Accountability in the age of AI
Since more and more workload moves to LLMs, it makes some people think that perhaps some things are solved altogether. “Developers are cooked, it’s all automated”. But that assumes that all developers do is write code.
Now, I’m not saying there aren’t people in the world that do just that — people who are not able to do any work without a clear list of requirements. If any obstacle appears, they say “I’m blocked” without trying to even dig in or find solutions. No initative. Those people indeed may have issues compared to the AI since I’m not sure what they bring to the table in current times.
But I think (or perhaps I want to believe) that majority of the developers out there are interested in things they do at work. They are willing to go that extra step. Dig in further, propose technical solutions, be a partner in software creation and not a simple codemonkey.
What’s important for those people is also to be accountable.
It’s clear that we can use LLMs to write software at high speeds. Validation can be automated as well with tests/specs. Cursor or Anthropic already showed that codebases with strong test suites can be rewritten quickly with some success.

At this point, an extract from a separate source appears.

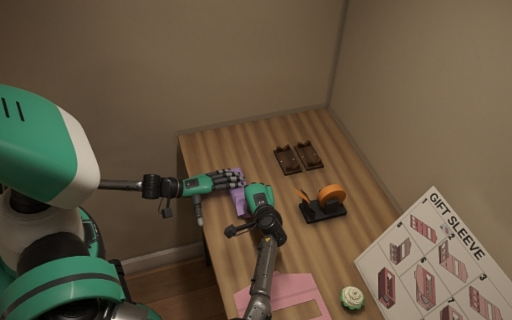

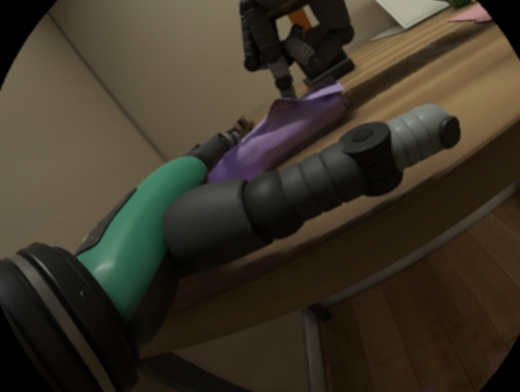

But when code is written fast and validated just as fast, can we deploy it at the same pace and stay accountable? Currently this may be a problematic step because taking full responsibility of what I’m deploying requires time and space. Shipping an update on Friday afternoon and leaving for the weekend doesn’t seem like a great idea after all.
It’s awesome that non-technical functions inside organizations can start delivering code. Designers can ship code. Product managers can test and prototype. Support can tweak confusing copy on pages. Marketing can build landing pages for their campaigns. But all of those updates had to be shipped. What if a silly copy tweak breaks the checkout page and returns 500s? Who will be on-call for that? I don’t think support or marketing is interested in that.
There are some orgs that fire people due to AI or put more pressure on people saying “with AI you can ship more!”. But at what cost?